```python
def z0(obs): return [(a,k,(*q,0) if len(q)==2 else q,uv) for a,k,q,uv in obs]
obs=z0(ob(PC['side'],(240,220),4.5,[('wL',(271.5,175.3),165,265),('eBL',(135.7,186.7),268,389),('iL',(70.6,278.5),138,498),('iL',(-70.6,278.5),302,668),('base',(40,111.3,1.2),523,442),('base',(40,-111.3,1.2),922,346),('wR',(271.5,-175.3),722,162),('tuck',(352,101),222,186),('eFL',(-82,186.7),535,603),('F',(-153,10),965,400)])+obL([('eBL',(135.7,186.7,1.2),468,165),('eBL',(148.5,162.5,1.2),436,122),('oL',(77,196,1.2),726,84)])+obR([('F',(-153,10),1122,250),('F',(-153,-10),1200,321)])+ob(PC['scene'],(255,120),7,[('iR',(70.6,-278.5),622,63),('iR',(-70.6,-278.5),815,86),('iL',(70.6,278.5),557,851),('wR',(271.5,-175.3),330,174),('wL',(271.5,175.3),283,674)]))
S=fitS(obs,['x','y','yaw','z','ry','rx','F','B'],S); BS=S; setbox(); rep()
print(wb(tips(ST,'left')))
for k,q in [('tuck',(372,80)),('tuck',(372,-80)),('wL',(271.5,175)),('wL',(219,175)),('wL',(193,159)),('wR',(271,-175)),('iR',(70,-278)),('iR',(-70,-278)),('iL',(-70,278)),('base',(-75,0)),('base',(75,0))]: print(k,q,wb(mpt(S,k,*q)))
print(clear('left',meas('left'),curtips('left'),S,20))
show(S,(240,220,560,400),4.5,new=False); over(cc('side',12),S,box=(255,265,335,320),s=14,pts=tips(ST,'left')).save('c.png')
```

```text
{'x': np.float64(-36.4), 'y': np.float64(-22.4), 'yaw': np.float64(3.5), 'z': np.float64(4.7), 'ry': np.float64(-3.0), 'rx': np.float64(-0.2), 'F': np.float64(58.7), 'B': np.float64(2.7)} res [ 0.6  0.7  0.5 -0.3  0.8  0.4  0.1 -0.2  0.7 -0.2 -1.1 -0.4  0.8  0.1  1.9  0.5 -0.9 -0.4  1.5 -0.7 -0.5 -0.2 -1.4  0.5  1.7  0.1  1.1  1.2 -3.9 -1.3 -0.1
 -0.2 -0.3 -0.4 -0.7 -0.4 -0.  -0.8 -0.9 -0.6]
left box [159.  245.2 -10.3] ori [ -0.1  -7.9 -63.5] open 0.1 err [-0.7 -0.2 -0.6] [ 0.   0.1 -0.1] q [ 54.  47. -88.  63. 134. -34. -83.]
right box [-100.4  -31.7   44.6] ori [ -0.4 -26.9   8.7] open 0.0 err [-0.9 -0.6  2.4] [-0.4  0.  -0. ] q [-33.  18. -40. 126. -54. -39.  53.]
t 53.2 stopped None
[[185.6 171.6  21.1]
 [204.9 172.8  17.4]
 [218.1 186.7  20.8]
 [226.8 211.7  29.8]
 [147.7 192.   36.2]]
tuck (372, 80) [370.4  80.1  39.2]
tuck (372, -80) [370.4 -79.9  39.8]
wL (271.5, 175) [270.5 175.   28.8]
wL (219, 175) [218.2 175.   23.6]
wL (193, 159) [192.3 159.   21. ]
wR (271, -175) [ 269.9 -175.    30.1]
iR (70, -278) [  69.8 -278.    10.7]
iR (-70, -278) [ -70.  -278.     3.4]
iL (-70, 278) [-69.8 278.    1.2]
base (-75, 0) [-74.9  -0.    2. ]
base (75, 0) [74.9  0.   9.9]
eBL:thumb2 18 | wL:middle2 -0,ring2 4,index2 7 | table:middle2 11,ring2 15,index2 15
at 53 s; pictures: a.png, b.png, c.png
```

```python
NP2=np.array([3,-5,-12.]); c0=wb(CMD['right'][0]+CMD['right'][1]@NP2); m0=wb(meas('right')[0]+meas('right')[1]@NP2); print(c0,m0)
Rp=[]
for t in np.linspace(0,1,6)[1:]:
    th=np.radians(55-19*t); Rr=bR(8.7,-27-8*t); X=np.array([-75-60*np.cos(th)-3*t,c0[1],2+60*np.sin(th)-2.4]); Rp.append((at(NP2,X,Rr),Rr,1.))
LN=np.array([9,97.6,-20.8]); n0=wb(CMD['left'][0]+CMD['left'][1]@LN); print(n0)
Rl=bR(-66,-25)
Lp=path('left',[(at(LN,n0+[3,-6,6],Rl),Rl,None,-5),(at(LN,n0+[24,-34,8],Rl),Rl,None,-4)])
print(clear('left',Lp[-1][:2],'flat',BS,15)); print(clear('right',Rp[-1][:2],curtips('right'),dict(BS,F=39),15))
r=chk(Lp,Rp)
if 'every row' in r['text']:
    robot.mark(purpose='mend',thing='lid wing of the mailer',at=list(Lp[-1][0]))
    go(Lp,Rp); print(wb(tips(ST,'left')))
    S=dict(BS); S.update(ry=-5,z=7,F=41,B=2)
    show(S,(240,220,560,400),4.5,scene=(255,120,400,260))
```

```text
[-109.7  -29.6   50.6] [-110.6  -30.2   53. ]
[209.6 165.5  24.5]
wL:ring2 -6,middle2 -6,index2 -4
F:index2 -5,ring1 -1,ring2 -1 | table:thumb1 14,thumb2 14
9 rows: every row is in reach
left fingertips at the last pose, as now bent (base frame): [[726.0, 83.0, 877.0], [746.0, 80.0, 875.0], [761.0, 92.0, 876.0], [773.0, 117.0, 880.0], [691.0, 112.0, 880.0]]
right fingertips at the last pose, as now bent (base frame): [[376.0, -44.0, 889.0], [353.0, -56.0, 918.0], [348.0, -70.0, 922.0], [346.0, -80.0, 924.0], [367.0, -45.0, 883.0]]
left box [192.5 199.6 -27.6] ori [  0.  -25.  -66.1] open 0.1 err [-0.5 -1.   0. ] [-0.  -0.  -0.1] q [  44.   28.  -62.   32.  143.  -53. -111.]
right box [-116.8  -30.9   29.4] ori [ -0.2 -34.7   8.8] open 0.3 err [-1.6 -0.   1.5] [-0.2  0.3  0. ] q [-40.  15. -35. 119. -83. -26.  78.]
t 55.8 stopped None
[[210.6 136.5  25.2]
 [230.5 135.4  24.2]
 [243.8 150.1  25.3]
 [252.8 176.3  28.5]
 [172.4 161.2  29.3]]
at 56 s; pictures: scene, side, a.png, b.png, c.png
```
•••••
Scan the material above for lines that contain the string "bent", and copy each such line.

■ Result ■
left fingertips at the last pose, as now bent (base frame): [[726.0, 83.0, 877.0], [746.0, 80.0, 875.0], [761.0, 92.0, 876.0], [773.0, 117.0, 880.0], [691.0, 112.0, 880.0]]
right fingertips at the last pose, as now bent (base frame): [[376.0, -44.0, 889.0], [353.0, -56.0, 918.0], [348.0, -70.0, 922.0], [346.0, -80.0, 924.0], [367.0, -45.0, 883.0]]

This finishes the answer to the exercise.